Effects of Clonidine versus Midazolam premedication on postoperative pain in patients undergoing elective spinal neurosurgery. Prospective randomized study
Author(s) -
Ana-Maria Cotae,
Liliana Mirea,
Raluca Ungureanu,
Ioana Cristina Grinţescu,
Alexandra Ionescu,
Oana Maria Melente,
Ioana Marina Grințescu,
Bucharest Pharmacy
Publication year - 2017
Publication title -
romanian journal of medical practice
Language(s) - English
Resource type - Journals
eISSN - 2069-6108
pISSN - 1842-8258
DOI - 10.37897/rjmp.2017.2.10
Subject(s) - clonidine , medicine , premedication , anesthesia , midazolam , analgesic , perioperative , visual analogue scale , randomized controlled trial , sedation , surgery
Many preoperative, intraoperative and postoperative interventions and management strategies are available and continue to evolve for reducing and managing postoperative pain. Different pharmacologic actions of preanaesthetic medication may be desirable depending upon specific perioperative conditions such as patient selection, surgical procedure or anaesthesia type. Benzodiazepines are probably still most frequently used, although a variety of pharmacological premedication is available.
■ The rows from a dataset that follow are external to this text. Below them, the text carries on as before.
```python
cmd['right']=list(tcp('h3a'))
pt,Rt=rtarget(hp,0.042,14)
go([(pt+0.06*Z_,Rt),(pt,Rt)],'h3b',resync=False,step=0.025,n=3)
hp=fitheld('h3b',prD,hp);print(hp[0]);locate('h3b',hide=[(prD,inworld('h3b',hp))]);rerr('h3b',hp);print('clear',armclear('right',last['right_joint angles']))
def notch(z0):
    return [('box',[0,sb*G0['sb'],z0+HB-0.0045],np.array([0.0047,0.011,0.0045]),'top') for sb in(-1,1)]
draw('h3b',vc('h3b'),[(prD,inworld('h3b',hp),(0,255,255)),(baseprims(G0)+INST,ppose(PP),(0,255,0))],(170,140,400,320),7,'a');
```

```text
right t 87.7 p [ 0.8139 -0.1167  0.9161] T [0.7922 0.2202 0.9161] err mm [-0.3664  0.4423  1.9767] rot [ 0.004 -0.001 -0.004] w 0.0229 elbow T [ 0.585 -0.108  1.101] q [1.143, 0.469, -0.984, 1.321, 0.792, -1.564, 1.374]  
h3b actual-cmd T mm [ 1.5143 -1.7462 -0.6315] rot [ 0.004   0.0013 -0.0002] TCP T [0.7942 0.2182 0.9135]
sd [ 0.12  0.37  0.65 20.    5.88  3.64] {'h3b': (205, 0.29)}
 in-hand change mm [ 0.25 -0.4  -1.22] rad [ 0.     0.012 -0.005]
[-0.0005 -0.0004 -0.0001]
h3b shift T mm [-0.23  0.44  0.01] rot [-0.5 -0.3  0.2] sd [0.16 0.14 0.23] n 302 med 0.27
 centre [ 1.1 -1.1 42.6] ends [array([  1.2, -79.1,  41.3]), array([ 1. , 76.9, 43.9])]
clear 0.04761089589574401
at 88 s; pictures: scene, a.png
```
Among these choices, alpha-2 agonists offer useful effects that make these drugs an interesting alternative for preanesthetic medication. Objective. This study evaluates the effect of clonidine in comparison to midazolam premedication on postoperative pain. Material and method. In a prospective study, effects of clonidine (0,15 mg orally) and midazolam (7,5 mg orally) administered 60-90 minutes prior to estimated anaesthesia induction time were investigated in 40 ASA physical status I or II patients, with age between 18 and 75 years. The severity of postoperative pain was assessed immediately after the procedure 2nd, 6th, 12th and 24th hours after surgery using the visual analog scoring system (VAS score). Also, the total dose of administered analgesics during 24 hours after surgery and the interval between the surgery and the first request of analgesic were compared between the two groups. Results. Postoperative pain VAS during 24 hours after the surgery was significantly lower in clonidine group (Group C) compared to the midazolam group (Group M): Group C – 1.33 points, Group M – 2.3 points. The meantime between surgery and the first request of analgesic in clonidine group was of longer duration compared in midazolam group: Group C – 3.22 hours, Group M – 4.53 hours. Conclusion. Clonidine premedication reduces the severity of postoperative pain in patients undergoing elective spinal neurosurgery. Clonidine administration did not delay postoperative recovery.